Prof. Dr. Volker Wahrendorf
Rz. 27
Nach dem mit Wirkung zum 1.3.2017 eingeführten Abs. 4 kann die Vertreterversammlung der KBV bzw. die Vertreterversammlung der KZBV (vgl. "Bundesvereinigungen") ihren Vorsitzenden oder dessen Stellvertreter abberufen, wenn aufgrund von objektiv nachprüfbaren, d. h. dem Beweis zugänglichen Tatsachen das Vertrauen der Mitglieder der Vertreterversammlung in die Amtsführung des Vorsitzenden oder des stellvertretenden Vorsitzenden ausgeschlossen ist. Die Betonung liegt bei objektiv nachprüfbaren Tatsachen, nicht auf einem schuldhaften Verhalten. Zu den Tatsachen zählen insbesondere, wenn der Vorsitzende oder dessen Stellvertreter seine Pflicht als Willensvertreter der Vertreterversammlung oder seine Informationspflichten gegenüber der Vertreterversammlung verletzt hat. Die das Vertrauen ausschließenden Tatsachen können sich sowohl aus Amtspflichtverletzungen als auch aus erheblichen Mängeln in der Amtsführung ergeben. In Abs. 4 genannt sind insbesondere Fälle, in denen die oder der Vorsitzende der Vertreterversammlung Pflichtverletzungen im Hinblick auf ihre oder seine Funktion als Willensvertreter/in der Vertreterversammlung oder als Informationsvermittler zwischen Vorstand und Vertreterversammlung begeht. Die in Abs. 4 aufgezählten Fallkonstellationen tragen der Funktion der oder des Vorsitzenden der Vertreterversammlung Rechnung. Diese oder dieser hat einerseits den Informationsfluss in das Plenum der Vertreterversammlung sicherzustellen (hinsichtlich der Tätigkeiten der Ausschüsse der Vertreterversammlung und auch hinsichtlich der Überwachung des Vorstandes), andererseits fungiert sie oder er als Willensvertreter/in der Vertreterversammlung als gesetzliche/r Vertreter/in der KBV bzw. der KZBV gegenüber dem Vorstand der jeweilige Körperschaft. Pflichtverletzungen, die mit diesen Funktionen im unmittelbaren Zusammenhang stehen, können z. B. der Abschluss von rechtsgeschäftlichen Vereinbarungen zwischen der Körperschaft und dem Vorstand ohne Beteiligung der zuständigen Gremien sein oder auch die fehlende Mitteilung einer pflichtwidrigen Handlung des Vorstandes an das Plenum der Vertreterversammlung. Der Mitgliederversammlung wird bei der Bewertung einer objektiven Pflichtwidrigkeit ein weiter Spielraum eingeräumt (Rademacker, in: BeckOGK, SGB V, § 80 Rz. 22).

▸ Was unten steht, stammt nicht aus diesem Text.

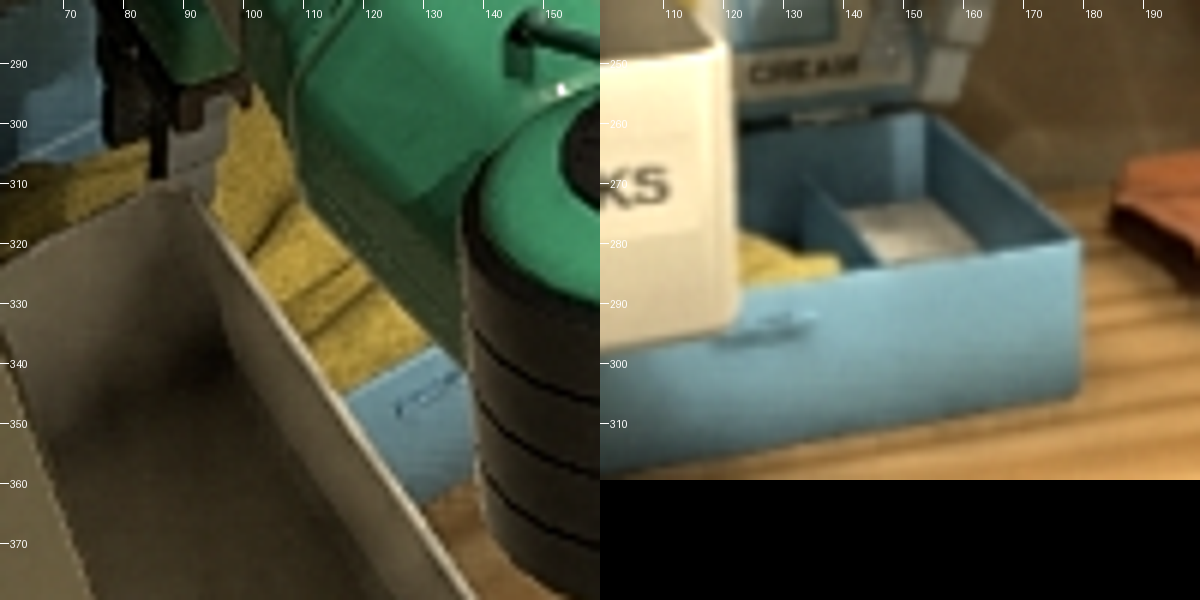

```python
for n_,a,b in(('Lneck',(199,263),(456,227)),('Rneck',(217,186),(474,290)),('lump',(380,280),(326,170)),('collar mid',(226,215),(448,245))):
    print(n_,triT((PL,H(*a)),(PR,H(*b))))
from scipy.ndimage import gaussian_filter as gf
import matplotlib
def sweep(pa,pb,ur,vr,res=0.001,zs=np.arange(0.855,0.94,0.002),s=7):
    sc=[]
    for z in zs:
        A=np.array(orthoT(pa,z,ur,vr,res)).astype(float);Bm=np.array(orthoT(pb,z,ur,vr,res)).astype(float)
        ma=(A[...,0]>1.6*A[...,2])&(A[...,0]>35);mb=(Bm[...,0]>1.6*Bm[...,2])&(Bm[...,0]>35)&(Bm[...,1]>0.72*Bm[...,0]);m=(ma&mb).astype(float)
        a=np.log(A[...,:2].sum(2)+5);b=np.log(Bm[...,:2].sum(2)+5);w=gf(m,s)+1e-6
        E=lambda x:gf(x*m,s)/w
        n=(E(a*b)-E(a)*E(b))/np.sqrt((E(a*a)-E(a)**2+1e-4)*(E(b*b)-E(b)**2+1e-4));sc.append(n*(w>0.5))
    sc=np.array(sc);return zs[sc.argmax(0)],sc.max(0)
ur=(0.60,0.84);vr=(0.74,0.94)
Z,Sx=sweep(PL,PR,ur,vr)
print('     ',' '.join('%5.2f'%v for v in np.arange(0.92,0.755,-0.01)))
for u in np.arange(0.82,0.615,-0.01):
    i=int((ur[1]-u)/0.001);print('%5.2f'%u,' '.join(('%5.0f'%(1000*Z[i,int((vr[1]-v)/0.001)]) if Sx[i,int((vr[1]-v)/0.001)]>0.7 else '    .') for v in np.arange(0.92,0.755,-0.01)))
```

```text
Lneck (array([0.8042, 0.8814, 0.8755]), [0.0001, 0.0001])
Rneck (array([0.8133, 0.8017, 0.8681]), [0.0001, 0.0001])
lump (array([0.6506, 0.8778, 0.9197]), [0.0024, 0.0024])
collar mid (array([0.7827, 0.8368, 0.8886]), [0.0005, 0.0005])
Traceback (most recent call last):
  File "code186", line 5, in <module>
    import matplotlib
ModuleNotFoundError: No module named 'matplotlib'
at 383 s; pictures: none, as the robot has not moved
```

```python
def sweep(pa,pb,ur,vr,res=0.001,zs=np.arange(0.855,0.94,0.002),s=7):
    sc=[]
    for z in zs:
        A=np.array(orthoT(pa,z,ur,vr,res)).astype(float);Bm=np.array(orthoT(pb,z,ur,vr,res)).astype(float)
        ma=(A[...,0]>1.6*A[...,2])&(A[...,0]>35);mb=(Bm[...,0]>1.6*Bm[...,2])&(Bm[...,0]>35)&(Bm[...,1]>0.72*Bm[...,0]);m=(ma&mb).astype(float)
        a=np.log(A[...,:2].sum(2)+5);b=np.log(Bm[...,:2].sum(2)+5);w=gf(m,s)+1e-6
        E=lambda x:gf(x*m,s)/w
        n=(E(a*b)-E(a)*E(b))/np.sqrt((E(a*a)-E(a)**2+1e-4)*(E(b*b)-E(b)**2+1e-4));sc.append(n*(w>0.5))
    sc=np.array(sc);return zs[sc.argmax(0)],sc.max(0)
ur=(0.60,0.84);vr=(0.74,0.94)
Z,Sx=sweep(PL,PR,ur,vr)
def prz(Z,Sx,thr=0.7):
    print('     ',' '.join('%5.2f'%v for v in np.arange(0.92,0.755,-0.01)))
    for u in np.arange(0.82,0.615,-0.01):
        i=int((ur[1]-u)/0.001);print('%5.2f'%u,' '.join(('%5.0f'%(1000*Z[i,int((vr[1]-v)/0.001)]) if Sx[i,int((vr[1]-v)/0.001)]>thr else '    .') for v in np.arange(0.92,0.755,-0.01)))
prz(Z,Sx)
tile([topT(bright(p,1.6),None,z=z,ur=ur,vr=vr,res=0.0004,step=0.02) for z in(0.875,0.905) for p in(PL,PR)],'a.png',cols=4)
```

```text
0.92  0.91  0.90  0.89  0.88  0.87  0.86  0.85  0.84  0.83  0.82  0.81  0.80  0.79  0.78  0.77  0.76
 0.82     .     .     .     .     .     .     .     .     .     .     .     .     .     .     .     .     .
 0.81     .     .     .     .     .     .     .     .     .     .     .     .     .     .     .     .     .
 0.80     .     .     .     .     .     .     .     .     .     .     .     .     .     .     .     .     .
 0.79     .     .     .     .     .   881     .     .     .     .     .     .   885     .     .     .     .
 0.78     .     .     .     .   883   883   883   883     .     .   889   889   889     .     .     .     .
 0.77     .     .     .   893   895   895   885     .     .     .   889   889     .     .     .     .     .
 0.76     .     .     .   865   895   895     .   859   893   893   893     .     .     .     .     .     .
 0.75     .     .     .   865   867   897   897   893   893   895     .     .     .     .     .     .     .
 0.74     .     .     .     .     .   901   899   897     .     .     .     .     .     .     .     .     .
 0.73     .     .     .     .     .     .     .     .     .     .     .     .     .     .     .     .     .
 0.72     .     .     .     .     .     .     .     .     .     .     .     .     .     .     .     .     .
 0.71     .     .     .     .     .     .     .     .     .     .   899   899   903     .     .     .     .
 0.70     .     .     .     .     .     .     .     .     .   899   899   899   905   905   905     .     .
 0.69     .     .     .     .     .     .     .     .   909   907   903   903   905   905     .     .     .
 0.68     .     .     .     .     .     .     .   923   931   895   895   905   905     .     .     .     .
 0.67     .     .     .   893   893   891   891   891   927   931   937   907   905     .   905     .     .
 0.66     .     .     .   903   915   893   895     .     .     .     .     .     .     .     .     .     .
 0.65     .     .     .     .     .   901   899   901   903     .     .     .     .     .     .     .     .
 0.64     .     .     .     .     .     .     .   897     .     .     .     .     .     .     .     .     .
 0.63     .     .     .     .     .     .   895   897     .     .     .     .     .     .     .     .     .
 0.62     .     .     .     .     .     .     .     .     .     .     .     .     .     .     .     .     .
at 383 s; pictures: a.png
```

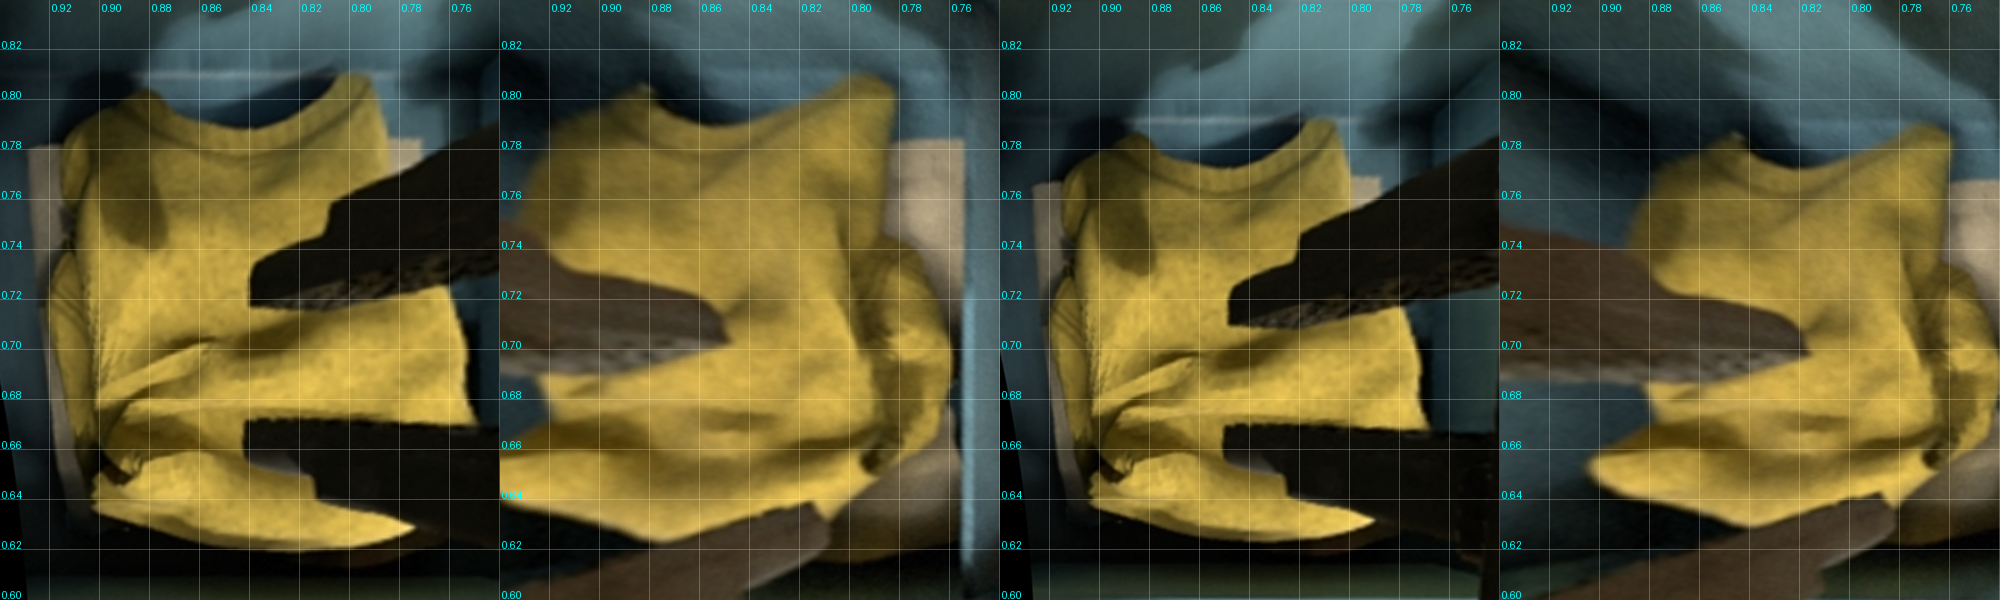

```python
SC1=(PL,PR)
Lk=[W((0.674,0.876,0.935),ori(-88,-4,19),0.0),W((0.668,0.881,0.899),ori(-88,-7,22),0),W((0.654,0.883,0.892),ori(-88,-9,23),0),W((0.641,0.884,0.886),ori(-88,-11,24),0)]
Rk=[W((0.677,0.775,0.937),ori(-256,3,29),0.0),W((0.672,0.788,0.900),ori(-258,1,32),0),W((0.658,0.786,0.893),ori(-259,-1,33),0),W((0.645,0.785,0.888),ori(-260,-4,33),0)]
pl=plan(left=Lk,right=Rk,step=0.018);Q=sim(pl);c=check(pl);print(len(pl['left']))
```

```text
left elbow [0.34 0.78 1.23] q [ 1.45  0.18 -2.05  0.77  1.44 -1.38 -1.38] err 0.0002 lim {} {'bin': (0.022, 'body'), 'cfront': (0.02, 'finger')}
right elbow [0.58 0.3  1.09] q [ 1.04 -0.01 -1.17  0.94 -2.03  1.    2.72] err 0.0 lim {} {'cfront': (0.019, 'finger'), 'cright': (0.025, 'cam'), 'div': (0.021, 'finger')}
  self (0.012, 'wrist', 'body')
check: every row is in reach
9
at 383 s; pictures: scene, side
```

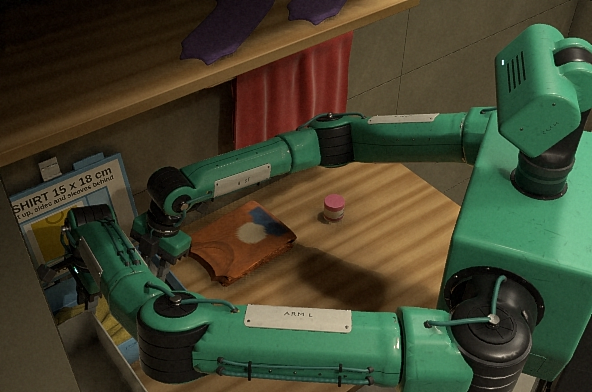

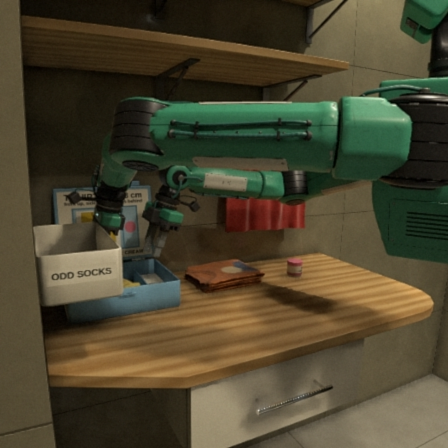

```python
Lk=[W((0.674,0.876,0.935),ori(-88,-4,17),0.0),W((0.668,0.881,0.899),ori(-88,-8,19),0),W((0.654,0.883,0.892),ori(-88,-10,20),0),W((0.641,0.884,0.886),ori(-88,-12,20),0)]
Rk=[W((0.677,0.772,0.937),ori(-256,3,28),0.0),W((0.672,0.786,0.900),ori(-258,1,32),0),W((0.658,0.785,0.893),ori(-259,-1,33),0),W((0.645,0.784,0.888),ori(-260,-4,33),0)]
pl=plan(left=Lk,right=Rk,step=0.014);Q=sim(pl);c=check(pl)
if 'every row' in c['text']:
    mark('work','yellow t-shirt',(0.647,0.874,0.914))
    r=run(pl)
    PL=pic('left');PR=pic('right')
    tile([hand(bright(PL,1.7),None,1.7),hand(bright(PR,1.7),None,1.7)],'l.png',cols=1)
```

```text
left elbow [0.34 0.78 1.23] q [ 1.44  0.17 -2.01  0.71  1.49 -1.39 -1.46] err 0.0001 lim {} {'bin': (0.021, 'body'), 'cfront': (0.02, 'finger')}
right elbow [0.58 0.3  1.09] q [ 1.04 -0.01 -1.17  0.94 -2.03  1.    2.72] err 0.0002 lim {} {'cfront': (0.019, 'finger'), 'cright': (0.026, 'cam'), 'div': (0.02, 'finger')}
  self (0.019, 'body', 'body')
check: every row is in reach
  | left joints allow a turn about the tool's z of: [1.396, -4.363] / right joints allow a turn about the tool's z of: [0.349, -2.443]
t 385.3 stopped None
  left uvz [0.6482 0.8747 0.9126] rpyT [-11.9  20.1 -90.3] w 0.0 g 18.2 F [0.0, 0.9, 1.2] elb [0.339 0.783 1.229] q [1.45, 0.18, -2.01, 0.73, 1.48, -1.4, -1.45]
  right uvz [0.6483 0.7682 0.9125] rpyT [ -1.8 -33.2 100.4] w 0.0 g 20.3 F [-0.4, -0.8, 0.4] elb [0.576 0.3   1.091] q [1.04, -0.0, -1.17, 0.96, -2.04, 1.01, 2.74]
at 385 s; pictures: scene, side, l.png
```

Die Abberufung erfolgt mit einfacher Mehrheit der abgegebenen Stimmen. Mit dem Beschluss über die Abberufung der oder des Vorsitzenden bzw. stellvertretenden Vorsitzenden hat die Vertreterversammlung gleichzeitig eine Nachfolgerin oder einen Nachfolger zu wählen (Abs. 4 Satz 3). Bei einer Abstimmung in der Vertreterversammlung der KBV ist die Stimmgewichtung nach § 79 Abs. 3a vorzunehmen. Die Neuwahl dient gleichzeitig der Gewährleistung einer kontinuierlichen Vertretung des Selbstverwaltungsorgans. Kommt die erforderliche Mehrheit für die Abberufung zustande, endet die Amtszeit der/des abberufenen Vorsitzenden oder der/des abberufenen stellvertretenden Vorsitzenden mit der Abberufung und der Neuwahl der Nachfolgerin bzw. des Nachfolgers.